X ve Y kuşakları için bilindik olan fakat Z kuşağı için hayali bile zor olan “sosyal medya olmasaydı ne olurdu?” düşüncesi; bazı büyük şirketlerin birkaç saatliğine çöktüğü durumlarda tekrar tekrar kendisini hatırlatabiliyor. Bu deneyimler de nüfusun büyük bir kısmı açısından olumlu tepkiler uyandırmıyordu tabii. Genel olarak bakıldığında sosyal medya, kişilere en basit tabiriyle “sosyal” bir çevre ve bu oluşturduğu çevreyle etkileşim, iletişim kurma olanağı sağlıyor. Tüm bu kaynakların olmadığı bir dünyanın hayali de bazıları için kıyamet, bazıları için ise cennet gibi görülebilir. Ancak inkâr edilemeyecek olan nokta şu ki; iyi ya da kötü, bu araçlar olmaksızın artık bir hayat hayal edemiyoruz.

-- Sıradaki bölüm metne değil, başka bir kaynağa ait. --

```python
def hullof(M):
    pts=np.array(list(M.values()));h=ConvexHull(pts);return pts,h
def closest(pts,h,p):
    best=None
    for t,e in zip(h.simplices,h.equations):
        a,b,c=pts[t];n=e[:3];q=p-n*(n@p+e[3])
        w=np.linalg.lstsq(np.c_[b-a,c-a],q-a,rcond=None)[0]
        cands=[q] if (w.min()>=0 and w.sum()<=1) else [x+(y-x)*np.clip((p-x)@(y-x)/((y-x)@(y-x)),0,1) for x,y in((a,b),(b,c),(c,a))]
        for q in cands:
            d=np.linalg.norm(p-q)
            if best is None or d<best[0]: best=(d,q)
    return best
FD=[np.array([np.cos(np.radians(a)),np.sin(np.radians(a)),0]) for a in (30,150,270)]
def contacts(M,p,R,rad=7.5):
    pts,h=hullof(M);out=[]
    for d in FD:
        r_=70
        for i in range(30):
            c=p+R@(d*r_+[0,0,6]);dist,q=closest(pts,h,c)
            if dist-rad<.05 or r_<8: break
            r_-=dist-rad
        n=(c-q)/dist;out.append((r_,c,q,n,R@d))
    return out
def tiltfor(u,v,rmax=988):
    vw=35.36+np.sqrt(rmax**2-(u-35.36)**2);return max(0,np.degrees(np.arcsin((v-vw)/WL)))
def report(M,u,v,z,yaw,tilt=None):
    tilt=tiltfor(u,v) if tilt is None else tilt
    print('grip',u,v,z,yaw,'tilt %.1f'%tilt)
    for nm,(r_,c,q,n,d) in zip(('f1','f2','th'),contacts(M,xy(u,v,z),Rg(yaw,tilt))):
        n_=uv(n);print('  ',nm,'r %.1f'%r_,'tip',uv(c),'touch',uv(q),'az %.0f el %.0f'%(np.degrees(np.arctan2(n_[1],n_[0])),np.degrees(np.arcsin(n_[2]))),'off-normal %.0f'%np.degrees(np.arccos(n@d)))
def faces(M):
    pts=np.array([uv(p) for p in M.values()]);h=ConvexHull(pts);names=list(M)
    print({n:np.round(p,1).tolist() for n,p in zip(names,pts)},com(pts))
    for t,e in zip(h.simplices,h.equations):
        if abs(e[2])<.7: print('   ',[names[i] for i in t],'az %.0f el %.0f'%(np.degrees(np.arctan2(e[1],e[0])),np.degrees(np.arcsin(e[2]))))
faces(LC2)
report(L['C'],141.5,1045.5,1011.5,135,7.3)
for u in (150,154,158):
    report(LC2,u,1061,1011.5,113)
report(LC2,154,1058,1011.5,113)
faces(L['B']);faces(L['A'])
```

Şöyle yapalım; “sosyal medya bana kendimi (…) hissettiriyor” şeklinde bir düşünelim. Başlangıçta “iyi” ya da “önemli” gibi kelimeleri öncelikli olarak düşünebiliriz. Evet, sosyal medya tüm etkileriyle kişileri gerçekten de önemli hissettirebiliyor. Çünkü sosyal mecralarda belirli bir takipçi çevresine ulaşmışsanız, yazılı ya da görsel bir paylaşım yaptıysanız çevreniz yazdığınız ya da paylaştığınız şeyleri genellikle beğenme eğilimi gösteriyorlar. Peki ya sonra? Sonrasında sevilme, beğenilme, onaylanma ve takdir görme beklentileriniz tatmin olmuş oluyor. Zamanla bu his, giderek daha da lezzetli hale geliyor ve sosyal medya hesabınız hayatınıza çeşitli tetikleyicilerin yardımıyla şekil vermeye başlıyor. İşte bu kadar basit!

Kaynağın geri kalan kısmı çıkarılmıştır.